00:39:09.000 So even if they're getting 15,000 people a day, In year two, you can only activate it for 225 days.
00:39:17.000 During year three, for 180 calendar days.
00:39:20.000 So half the year, it simply doesn't apply.
00:39:22.000 There's no way to actually maintain this.
00:39:25.000 It's not like an open-ended border authority to shut it down if you have 5,000 a day.
00:39:29.000 Even today, that only applies for 270 calendar days.
00:39:32.000 So why precisely... Let's say that you're the drug cartels.
00:39:37.000 Why not facilitate?
00:39:38.000 These people won't be processed, right?
00:39:40.000 They're not processed.
00:39:41.000 Because it'll literally stop from processing if the border security... if it's shut and if the ports of entry can't process everybody.

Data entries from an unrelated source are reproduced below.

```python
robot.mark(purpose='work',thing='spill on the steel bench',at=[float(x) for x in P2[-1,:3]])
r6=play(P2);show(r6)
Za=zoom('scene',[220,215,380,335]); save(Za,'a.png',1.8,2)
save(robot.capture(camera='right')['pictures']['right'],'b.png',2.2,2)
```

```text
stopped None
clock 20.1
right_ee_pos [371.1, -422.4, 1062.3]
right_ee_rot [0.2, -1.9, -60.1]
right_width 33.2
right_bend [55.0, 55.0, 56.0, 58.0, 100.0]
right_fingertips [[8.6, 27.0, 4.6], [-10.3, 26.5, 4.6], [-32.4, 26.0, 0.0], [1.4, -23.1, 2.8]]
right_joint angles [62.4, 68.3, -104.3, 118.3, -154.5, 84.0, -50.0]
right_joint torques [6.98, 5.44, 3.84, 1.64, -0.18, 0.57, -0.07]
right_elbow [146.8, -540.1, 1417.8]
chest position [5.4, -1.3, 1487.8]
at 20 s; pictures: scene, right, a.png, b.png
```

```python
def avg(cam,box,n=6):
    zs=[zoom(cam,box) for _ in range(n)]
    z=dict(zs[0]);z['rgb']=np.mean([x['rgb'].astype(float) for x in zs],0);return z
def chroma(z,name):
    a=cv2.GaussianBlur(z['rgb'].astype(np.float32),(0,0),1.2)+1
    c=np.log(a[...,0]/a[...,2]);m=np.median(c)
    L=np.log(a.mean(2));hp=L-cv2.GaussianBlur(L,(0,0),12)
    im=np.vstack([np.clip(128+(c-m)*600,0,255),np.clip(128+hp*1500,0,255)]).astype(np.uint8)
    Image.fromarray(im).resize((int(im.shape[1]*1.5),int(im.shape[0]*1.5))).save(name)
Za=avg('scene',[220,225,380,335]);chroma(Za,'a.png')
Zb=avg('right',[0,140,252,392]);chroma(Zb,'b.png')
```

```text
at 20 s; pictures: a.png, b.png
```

00:39:47.000 So let's say you're the drug cartels.
00:39:48.000 Why not now bring 10,000 people a day Do it.
00:39:53.000 For 270 days.
00:39:54.000 And they can do this.
00:39:54.000 Just do it.
00:39:55.000 Every day.
00:39:56.000 5,000, 6,000 people a day.
00:39:58.000 They get rejected for 270 days.
00:40:00.000 Now it's exhausted the border authority.
00:40:02.000 Now he can't use his emergency authority anymore.
00:40:05.000 So he still has to process everybody who shows up.
00:40:07.000 Or keep it at 5,001.
00:40:10.000 And if you keep it at 5,001 for 270 straight days, then on day 271 of the year, you flood the border with 20,000 people.
00:40:17.000 The drug cartels are capable of doing this.
00:40:19.000 They run the border.
00:40:20.000 I've been down at the border.
00:40:21.000 They have literal drug cartel drones that are flying over the American side of the border and monitoring every specific border patrol agent.
00:40:29.000 According to this bill, the Secretary shall suspend activation of the Border Emergency Authority not later than 14 calendar days after the date on which there is, during a period of seven consecutive calendar days, an average of less than 75% of the encounter level used for activation.
00:40:45.000 So, in other words, the Border Emergency Authority has to be then revoked within 14 days of the number going down to 1,250 border encounters per day.
00:40:55.000 That is by law.
00:40:59.000 What's more, there's another hole that's poked in this, which is, if the President finds it is in the national interest to temporarily suspend the Border Emergency Authority, the President may direct the Secretary to suspend the use of the Border Emergency Authority on an emergency basis.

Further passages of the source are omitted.